もし日本にもCMA(米・カントリー音楽協会)アワードのようなものがあれば、最優秀賞(Entertainer Of The Year)はマイク伊藤ではなかろうか。ミズリー州フブランソンからの里帰りライブで、今年もその至芸を遺憾なく発揮した。連休初日の好天に恵まれた1/12(土)、毎年5月になると彼が所属、主演するボールノバーズ劇場に日本から16年間も通い続けている箱田忠昭・志保枝夫妻が主催するMike Ito Show 2013、新春カントリーミュージックパーティは100名を越すカントリーファンとその予備軍で燃え上がった。

会場は小田急線片瀬江ノ島駅前の見晴らしのいい江ノ島ビュータワー7階虎丸座、眼下の砂浜にはサーファーたちの姿も見え、すぐ先にははだか弁天で有名な江ノ島が浮かぶ。筆者は2年ぶりに参加したのだが、このイベントを後援する鎌倉エフエム(大塚哲夫のおやじのカントリー番組)と協賛するカントリーダンス団体Purple Hatは、1/26開催の所沢カントリーミーティング(TCM)のスポンサーでもあり、出演チームなので、その表敬訪問でもあった。

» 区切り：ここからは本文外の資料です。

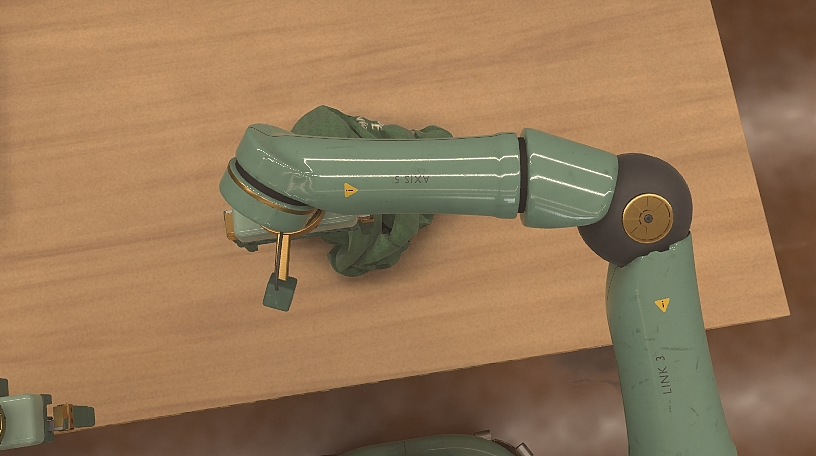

マイク伊藤のフィドルチューン、Devil's Dreamで幕開け。明大卒業の1971年にバンジョー1本を背負い単身渡米したが、これだけでは食えぬと20歳代前半にフィドルを猛練習してマスターした。同世代のフィドラー、ブランソンに自前の劇場をもつショージ・タブチが幼少のころから始めたのとは異質のケースである。続くTogether Againではあの胸に響く低音の魅力に、会場を埋める100名超えの観客は男女を問わず酔いしれていた。山下敬二郎未亡人でカントリー歌手の山下直子はOnce A Dayを披露したが、TCMの舞台でも歌ってくれる。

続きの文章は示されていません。